A report released by research firm Dealogic noted that there was no tech IPO icecreakers in the first quarter of 2016 on U.S. exchanges. The last time this happened was in the first quarter of 2009, following the collapse of Lehman Brothers as the Great Recession hit the American economy.
It’s a relief, now that America is recovering from the recession, however, the factors by the overall volatility of the US stock market and public/private valuation discrepancies are troublesome for some startups. Moreover, shares of many tech mammoths, including Google, Facebook, Amazon and others, took an unexpected plunge in early February before making a noteworthy comeback in the remaining quarter.
Currently, more than 20 tech startups have filed to go public, only to wait for the markets to improve, or to stabilize, so they can raise decent capital. If market conditions don’t improve soon, then some of these cash-trapped companies are likely to forgo IPO ambitions and pursue different means for financial growth. While, once freewheeling tech startups, whose investors are now demanding a fat-check in return, will have no other choice but to prepare for an (involuntary) acquisition. Given that some of the biggest names in the technology sector are hit by the slump in the US stock market, it’s highly unlikely that these tech companies will be acquired.
Two years ago, the stock market scene in the tech sector was quite different. In the second quarter of 2014, more than 20 tech companies debuted at deal values exceeding $8 billion. Another 10 tech companies went public the following quarter, including Alibaba, which set a record-breaking $25 billion IPO.
Tech startups began steering of IPOs in 2015, even as a large number of them continued to raise a hefty sum at overzealous valuations concocted by private investors.
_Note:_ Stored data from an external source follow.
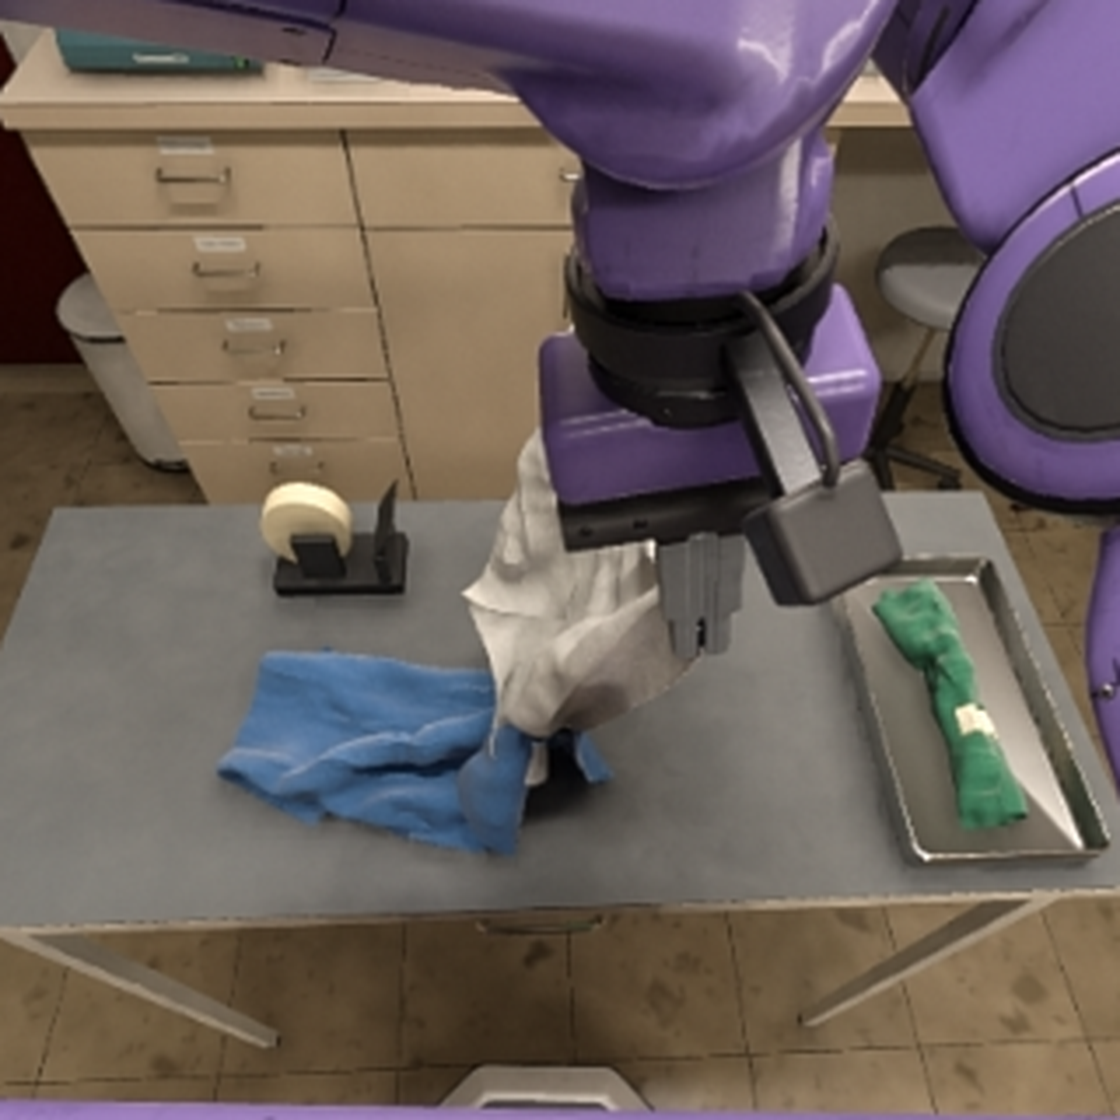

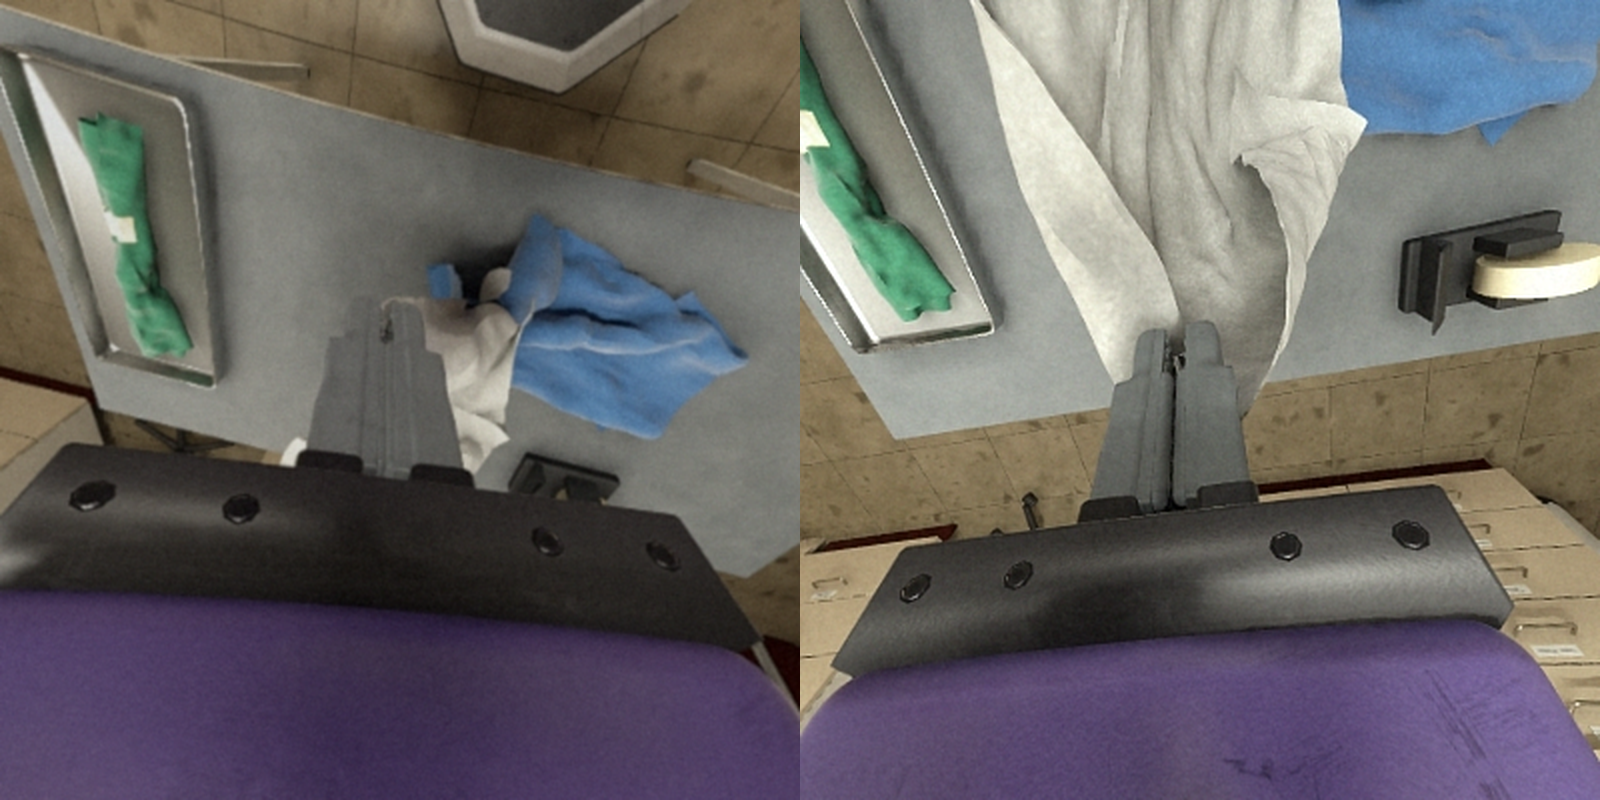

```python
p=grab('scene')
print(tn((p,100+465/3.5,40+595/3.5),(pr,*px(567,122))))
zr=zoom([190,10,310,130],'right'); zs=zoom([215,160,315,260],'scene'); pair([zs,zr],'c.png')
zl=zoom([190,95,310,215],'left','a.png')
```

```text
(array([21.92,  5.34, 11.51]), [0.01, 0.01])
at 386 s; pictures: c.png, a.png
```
Presently, more than 140 tech companies have billion dollar valuations, of which 90 are based in the U.S. Uber is the most noteworthy name, with its $62.5 billion valuation followed by Xiaomi at $46 billion, and Airbnb at $25.5 billion. These 22 technology companies represent a diverse range of technologies from nanotechnology to cleantech to biotech. Some of these companies were seeking to raise more than $1.5 billion based on their disclosed offer amounts.
Lately, financing in Silicon Valley seems to have taken a backseat. Startup funding in the fourth quarter of 2015 fell by 30% to $27.7 billion. Meanwhile, a lot of tech companies are cutting overgenerous perks, laying off employees, and even reassessing their business models.